INTRODUCTION: 5q spinal muscular atrophy (SMA) is an autosomal recessive neuromuscular disorder caused by insufficient survival motor neuron protein. Untreated SMA involves death or permanent respiratory support (type 1), inability to walk (type 2) or ability to walk (type 3). The incidence of SMA is 1 in 7,500 live births, equivalant to eight children being born with SMA in Denmark annually. METHODS: We undertook a systematic review of the efficacy of nusinersen as SMA treatment. We included randomised controlled trials and cohort studies. Our primary endpoints were survival without permanent respiratory support and change in motor function. RESULTS: We identified 658 articles and included 13 of these (two randomised controlled trials and 11 cohort studies).
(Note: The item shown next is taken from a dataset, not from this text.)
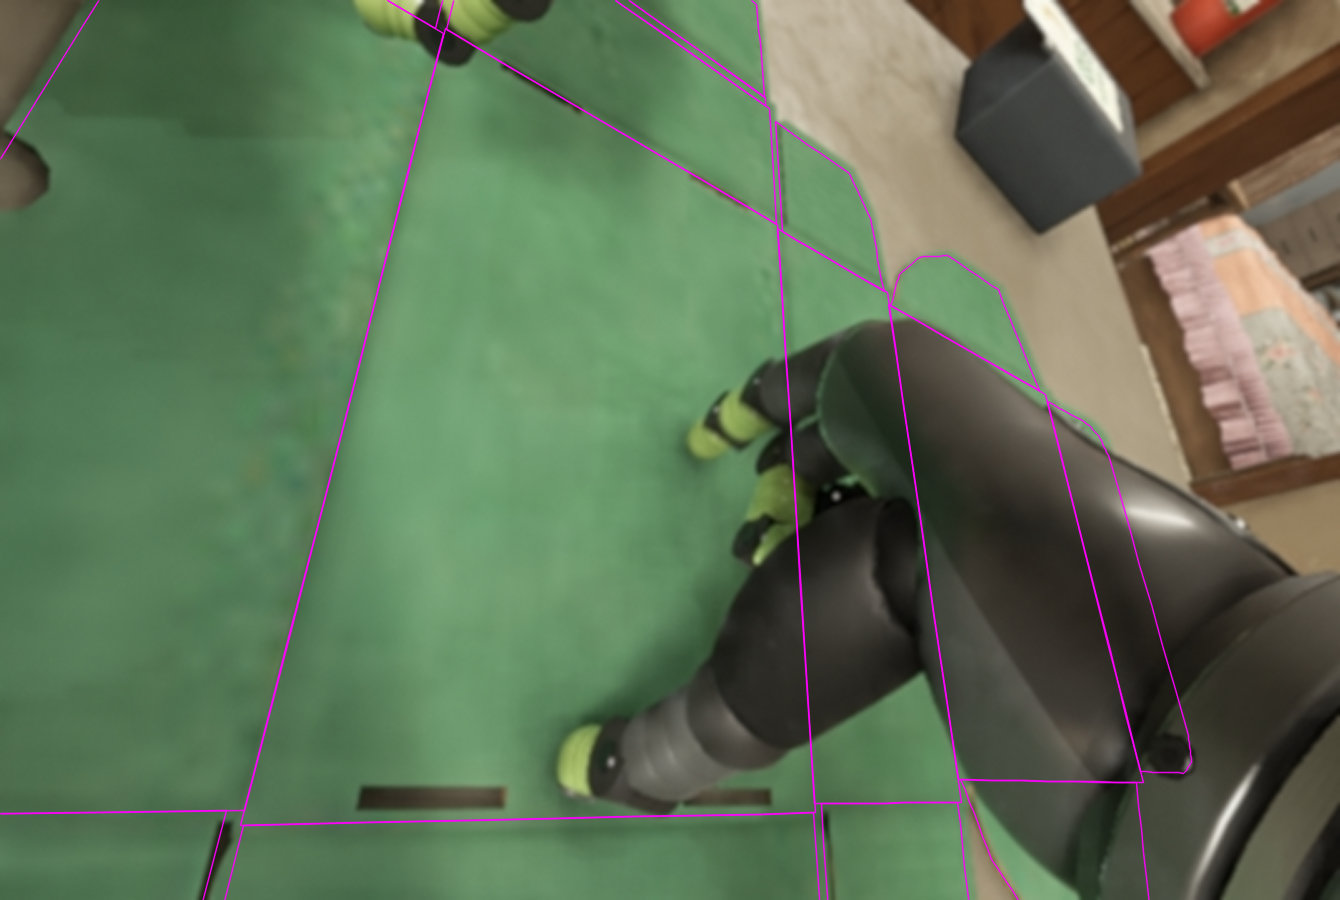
Nusinersen increased survival without permanent respiratory support in SMA type 1 and increased motor function development in types 1-3. Nusinersen treatment before symptom onset in children with presymptomatic SMA produced near-normal motor development. So far, nusinersen has only minor safety concerns mostly related to the lumbar puncture. CONCLUSIONS: Nusinersen increased survival without permanent ventilatory support in children with SMA type 1. Improvements in SMA type 2 and 3 were less evident. Better outcomes were seen in young children with a short disease duration, particularly in children receiving nusinersen before symptom onset. Newborn SMA screening may facilitate presymptomatic treatment with splice modification (nusinersen, risdiplam) or gene implantation therapy (AVXS-101, zolgensma).